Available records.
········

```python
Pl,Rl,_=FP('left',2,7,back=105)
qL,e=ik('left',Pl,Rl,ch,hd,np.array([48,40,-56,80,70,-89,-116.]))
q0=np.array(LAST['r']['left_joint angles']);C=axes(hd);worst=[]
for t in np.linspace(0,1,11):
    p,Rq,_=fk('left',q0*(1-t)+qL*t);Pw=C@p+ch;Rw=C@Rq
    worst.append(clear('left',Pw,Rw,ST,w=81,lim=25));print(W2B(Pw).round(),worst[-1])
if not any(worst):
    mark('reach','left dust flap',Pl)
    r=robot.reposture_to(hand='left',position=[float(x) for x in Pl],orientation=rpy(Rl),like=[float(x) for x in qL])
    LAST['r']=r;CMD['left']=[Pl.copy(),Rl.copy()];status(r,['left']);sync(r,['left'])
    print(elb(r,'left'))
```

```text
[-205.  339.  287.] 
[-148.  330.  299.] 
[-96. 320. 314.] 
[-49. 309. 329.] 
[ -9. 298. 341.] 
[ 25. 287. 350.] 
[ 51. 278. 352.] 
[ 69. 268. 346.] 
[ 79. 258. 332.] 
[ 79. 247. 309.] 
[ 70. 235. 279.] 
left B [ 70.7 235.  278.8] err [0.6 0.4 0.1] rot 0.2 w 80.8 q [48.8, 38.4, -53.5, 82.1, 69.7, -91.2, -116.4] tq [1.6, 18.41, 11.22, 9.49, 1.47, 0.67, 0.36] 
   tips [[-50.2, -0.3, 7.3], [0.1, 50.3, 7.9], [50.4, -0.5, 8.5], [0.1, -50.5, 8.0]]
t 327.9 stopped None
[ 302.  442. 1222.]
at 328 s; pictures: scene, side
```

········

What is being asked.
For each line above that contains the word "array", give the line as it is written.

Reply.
qL,e=ik('left',Pl,Rl,ch,hd,np.array([48,40,-56,80,70,-89,-116.]))
q0=np.array(LAST['r']['left_joint angles']);C=axes(hd);worst=[]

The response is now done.